Sylvia shuddered. Teheran. The whole city. Omar lost cousins. Well, Mareta Lupoff certainly got the world's attention—

"—but Mareta stayed behind and ate the leavings when the other two went on. I kept going up the glacier, leaving the horses behind.

"I was fifty meters up when Khadafi went on speed and came for me. She hit ice. It surprised her, but she kept coming, legs churning, ice flying, getting slower and slower as the ice got steeper. She was running in place when I shot her.

"I thought I was in a good place, then, so I stayed. Nothing to eat, but plenty of water. Mareta and the Ayatollah stared at me for a while, but neither of them wanted to try it. I was almost hoping one would. But not both.

"After a while Joe Sikes found me. We managed to take ten of the horses down. The rest are still up there with two grendels. There's not much point in going after Mareta and the Ayatollah."

"Yes, that's right," Sylvia said. "There have to be lots of grendels in the hills, but they'll never lay fertile eggs. The samlon are the males. They have to come down for that."

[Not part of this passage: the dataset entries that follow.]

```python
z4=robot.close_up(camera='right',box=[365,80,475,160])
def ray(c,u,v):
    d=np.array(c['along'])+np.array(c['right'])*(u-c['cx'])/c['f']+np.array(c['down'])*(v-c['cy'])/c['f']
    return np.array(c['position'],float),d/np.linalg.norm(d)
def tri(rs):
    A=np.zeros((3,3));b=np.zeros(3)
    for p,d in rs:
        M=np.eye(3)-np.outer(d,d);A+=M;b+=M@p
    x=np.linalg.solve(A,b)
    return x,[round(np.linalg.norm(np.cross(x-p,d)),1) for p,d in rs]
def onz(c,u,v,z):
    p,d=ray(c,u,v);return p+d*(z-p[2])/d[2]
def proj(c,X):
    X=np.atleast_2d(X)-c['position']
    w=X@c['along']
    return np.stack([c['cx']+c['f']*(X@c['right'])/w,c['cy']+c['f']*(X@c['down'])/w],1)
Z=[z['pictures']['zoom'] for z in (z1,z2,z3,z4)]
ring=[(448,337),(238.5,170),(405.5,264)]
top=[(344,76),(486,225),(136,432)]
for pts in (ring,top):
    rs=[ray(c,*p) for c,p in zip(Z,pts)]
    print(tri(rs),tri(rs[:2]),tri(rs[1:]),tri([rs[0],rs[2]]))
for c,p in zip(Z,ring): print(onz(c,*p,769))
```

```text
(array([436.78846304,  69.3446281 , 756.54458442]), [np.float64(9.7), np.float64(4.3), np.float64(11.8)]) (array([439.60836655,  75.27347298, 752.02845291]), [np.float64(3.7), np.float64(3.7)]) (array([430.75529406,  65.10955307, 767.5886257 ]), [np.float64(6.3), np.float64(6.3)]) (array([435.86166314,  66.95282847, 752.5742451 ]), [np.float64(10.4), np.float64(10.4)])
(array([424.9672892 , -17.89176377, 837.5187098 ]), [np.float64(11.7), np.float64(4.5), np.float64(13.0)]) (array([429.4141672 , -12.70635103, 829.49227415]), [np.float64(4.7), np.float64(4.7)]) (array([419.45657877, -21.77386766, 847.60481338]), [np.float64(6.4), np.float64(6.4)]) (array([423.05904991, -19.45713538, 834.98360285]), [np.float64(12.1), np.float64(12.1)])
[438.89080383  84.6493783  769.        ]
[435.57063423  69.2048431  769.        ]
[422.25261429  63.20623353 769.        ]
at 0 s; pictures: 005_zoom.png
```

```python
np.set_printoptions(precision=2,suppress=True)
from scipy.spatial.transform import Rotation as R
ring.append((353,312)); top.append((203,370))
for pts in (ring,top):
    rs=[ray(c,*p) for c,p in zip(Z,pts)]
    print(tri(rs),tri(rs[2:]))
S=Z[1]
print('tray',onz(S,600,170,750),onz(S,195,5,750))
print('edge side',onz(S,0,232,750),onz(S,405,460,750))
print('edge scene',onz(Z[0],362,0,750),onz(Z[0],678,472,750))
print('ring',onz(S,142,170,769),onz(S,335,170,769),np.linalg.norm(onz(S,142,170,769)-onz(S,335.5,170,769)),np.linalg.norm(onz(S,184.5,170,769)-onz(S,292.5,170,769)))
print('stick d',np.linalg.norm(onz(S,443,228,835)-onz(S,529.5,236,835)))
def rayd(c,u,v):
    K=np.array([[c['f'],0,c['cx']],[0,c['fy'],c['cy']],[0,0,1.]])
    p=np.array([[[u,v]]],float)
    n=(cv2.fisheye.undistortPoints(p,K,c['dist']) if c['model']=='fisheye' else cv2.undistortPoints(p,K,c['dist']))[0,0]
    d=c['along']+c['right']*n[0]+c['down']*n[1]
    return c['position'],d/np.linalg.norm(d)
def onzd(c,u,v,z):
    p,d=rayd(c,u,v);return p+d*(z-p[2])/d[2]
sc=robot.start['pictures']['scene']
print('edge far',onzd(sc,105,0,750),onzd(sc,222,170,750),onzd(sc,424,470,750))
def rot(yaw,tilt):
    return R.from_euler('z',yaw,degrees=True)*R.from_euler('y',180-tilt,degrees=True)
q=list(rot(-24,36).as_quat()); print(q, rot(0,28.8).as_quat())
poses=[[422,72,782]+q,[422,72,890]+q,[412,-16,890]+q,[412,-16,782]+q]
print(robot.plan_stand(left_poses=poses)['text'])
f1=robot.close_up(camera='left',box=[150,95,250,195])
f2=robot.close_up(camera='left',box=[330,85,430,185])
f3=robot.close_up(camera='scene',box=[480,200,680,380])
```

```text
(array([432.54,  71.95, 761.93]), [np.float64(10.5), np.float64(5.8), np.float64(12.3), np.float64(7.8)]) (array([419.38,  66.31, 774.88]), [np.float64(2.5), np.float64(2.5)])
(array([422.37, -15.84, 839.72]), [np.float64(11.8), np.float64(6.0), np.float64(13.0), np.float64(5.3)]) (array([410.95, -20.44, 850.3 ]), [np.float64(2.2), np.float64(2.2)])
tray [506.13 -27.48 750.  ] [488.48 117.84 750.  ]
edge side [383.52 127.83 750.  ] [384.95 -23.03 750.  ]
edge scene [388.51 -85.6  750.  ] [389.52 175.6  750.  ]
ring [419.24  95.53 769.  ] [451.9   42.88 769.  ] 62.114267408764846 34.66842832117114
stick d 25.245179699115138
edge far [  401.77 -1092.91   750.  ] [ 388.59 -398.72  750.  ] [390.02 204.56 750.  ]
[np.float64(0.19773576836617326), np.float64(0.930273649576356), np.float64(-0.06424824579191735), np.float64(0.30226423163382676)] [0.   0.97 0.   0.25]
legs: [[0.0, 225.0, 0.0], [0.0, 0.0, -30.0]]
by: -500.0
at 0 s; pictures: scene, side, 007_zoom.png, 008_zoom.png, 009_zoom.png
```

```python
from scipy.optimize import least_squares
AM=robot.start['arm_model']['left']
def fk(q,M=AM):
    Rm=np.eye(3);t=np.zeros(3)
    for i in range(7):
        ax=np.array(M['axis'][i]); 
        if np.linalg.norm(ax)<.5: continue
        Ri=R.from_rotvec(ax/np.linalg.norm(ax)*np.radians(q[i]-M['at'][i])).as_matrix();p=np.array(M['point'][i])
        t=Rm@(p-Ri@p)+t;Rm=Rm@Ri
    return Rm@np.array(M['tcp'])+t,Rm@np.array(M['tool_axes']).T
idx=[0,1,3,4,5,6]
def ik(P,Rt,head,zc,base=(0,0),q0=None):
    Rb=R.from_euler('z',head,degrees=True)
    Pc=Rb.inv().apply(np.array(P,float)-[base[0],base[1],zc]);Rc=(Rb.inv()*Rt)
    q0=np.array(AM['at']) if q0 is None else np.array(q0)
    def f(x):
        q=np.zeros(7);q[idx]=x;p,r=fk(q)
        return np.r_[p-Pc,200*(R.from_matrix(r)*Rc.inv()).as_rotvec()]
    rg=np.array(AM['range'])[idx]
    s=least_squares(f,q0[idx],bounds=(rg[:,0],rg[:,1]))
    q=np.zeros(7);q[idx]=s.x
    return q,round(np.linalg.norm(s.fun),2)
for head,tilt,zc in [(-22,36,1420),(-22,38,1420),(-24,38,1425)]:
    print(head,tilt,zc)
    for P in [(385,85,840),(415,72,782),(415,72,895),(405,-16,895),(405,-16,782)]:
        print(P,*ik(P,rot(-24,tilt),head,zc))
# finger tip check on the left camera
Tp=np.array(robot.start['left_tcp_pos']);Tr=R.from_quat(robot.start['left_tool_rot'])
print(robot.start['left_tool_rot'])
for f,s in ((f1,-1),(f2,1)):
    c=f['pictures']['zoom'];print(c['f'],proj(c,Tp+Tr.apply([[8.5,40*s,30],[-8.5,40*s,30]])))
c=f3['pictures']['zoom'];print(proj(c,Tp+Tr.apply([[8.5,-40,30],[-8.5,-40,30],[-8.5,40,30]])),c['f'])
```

"So. That's what happened," Carolyn said. "It was scary enough, but... it felt so damned good to sh-shoot those things I was so scared of."

"Cassandra end file," Marnie said.

"I think it's wonderful," Mary Ann said. "A really good story." "You? You killed a dozen with your bare hands—" Mary Ann laughed. "I don't know who you listen to." "And anyway, they won't give me my job back."

"No, they won't," Sylvia said. "Would you put Mary Ann in charge of anything?"

Carolyn gulped and was silent.

"I wouldn't," Mary Ann said. "I know I'm still smart, but there are things I don't know that I'm supposed to. I don't trust me."

"Cadmann does," Carolyn said.

"He trusts my instincts." Mary Ann kissed Jessica's ear.

"Besides, he's in love," Sylvia said. "Now. Let's solve Carolyn's problem."

"Look, it's a simple situation," Marnie said. "You want a baby. We all do. We have to. Genetic programming. Colony in danger, instinct and heredity and common sense all say we get pregnant and have babies." She patted her six-month bulge. "Babies need fathers. Some of us have husbands, but there are more women than men."

"Which makes Carlos happy enough," Carolyn said. "Only—" "He's responsible enough," Mary Ann said complacently.

Marnie giggled. "Godfather to half the unborn kids here. Well, maybe not half. Look, Carolyn, you're not in love with anyone. Right? Right. You want a man of your own, but you're not going to get one. There aren't enough to go around."

And even if there were, you'd last about a year, Sylvia thought. She knew that wasn't fair: Carolyn had been married for nine years to a hydraulics engineer who hadn't survived frozen sleep. But she's such a bitch, and maybe that's Hibernation Instability, and maybe she just had a bloody saint for a husband.

"So," Marnie continued, "you have some choices. You can try to seduce one of the seriously married men and hope that either his wife doesn't find out or that she won't kill you if she does." When Carolyn tried to say something, Marnie held up her hand. "There's celibacy. Doesn't appeal to you? Don't blame you. Choice three. Get in on one of the orgies, and have group sponsorship of your kid. Maybe you don't like that much, either. Choice four. Choose a father, have him provide you with a sperm sample. It's easy: he produces a rubber balloon, he and his wife make whoopie. You take your teaspoon of baby syrup and do-it-yourself.